Tuesday, January 31, 2006

Byers Joins Ruination Drive

Tax 'n' Spend isn't the only way governments can burn our money. They can also impose costly and onerous regulation, particularly on business. The Company Law Reform Bill (780 pages, 885 clauses) is set to do just that.

When first introduced it was trumpeted as a simplification, designed to slash red tape and save British companies £250m pa. But having studied the detail, the corporate world is now seriously alarmed, especially about Section 156. It says that, in fulfilling his duty to shareholders:

"A director must (so far as reasonably practicable) have regard to the likely consequences of any decision in the long term, the interests of the company's employees, the need to foster the company's business relationships with suppliers, customers and others, the impact of the company's operations on the community and the environment."

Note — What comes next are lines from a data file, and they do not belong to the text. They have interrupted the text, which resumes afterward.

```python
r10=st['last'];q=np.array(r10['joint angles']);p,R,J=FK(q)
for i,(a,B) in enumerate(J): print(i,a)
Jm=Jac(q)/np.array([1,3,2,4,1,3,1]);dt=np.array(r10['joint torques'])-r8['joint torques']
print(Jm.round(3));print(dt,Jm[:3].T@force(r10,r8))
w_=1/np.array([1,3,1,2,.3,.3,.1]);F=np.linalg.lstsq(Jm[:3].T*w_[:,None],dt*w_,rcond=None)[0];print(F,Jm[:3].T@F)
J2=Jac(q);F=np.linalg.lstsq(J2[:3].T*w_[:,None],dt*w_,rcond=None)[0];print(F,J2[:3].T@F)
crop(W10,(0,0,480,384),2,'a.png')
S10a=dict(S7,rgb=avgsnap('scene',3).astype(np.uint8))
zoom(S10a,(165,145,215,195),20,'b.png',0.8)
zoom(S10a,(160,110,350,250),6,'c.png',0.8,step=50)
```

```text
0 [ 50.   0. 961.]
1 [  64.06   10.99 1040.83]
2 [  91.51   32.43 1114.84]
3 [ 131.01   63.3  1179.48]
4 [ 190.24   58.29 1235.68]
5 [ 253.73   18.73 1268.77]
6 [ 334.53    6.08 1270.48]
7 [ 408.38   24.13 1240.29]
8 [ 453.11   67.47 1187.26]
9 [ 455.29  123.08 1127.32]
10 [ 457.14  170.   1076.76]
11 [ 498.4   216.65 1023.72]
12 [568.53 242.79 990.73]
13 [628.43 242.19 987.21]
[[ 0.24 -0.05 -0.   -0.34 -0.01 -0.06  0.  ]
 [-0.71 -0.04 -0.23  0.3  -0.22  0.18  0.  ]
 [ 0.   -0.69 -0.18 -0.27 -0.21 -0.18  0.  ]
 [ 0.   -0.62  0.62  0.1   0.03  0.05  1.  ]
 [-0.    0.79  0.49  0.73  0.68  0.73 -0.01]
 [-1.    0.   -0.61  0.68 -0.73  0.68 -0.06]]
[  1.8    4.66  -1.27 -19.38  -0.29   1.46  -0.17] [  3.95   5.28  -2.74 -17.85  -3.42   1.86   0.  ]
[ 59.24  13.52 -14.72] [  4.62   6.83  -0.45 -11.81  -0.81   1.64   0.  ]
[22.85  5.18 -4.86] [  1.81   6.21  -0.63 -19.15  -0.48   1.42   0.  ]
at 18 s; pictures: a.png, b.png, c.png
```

This may all sound well-meaning, but the clause represents fundamental changes to a director's responsibilities. What's more, in the words of Baroness Noakes, "The interests of these stakeholders conflict and there's no hierarchy in the bill - no explanation of which are more important. There's also no explanation of what is meant by 'success' - that is a very subjective term."

It's the incorporation into British law of what's known as CSR- Corporate Social Responsibility- a woolly stakeholding notion of company objectives that's been floating around in one guise or another for 10-15 years. The risks to company health and overall economic dynamism are obvious. As the the immortal Milt put it:

“There is one and only one social responsibility of a business ― to use its resources and engage in activities designed to increase its profits so long as it stays within the rules of the game, which is to say, engages in open and free competition without deception or fraud.”

As always Milt puts is succinctly: we might want to add that companies need to consider long-term as well as short-term profits, which can lead them to eschew the fast buck in favour of public reputation. But the point is overall financial return to shareholders should be the driver, within the limits of the law.

Once politicians start insisting in law that company directors weigh nebulous aspirations for "a better world" against the cold hard reality of making money, our directors become no more use than...well, politicians.

And if you want absolute proof that I'm right, consider this from the FT:

"Stephen Byers, the former trade and industry secretary, is said to be sympathetic to calls in a Commons motion from 125 Labour MPs for directors "to identify, consider, act and report on any negative social and environmental impacts" from their companies' activities."

And you thought Byers had a stake through his heart.